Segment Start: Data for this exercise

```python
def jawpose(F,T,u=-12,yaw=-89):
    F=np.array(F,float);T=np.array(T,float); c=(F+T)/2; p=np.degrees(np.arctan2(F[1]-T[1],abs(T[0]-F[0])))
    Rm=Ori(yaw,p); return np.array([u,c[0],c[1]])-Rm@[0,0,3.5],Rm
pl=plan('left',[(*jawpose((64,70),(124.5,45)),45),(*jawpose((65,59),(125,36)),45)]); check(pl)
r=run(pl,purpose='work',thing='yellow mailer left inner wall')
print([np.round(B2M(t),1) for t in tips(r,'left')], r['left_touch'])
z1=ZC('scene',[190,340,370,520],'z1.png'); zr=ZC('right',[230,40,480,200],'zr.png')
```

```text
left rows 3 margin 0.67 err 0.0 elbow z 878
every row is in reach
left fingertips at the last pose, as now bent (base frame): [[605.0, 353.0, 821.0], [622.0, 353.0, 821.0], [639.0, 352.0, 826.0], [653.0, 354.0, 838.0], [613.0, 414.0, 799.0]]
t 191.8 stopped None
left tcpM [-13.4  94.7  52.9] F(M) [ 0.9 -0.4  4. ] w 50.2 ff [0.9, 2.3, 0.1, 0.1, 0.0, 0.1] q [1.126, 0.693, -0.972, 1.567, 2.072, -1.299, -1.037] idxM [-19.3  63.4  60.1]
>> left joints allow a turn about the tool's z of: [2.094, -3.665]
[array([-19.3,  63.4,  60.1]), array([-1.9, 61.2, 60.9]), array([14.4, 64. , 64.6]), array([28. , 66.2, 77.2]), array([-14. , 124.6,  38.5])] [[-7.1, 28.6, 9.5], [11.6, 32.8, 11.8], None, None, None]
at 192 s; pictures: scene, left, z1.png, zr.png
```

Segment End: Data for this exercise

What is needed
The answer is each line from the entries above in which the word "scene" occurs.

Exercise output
z1=ZC('scene',[190,340,370,520],'z1.png'); zr=ZC('right',[230,40,480,200],'zr.png')
at 192 s; pictures: scene, left, z1.png, zr.png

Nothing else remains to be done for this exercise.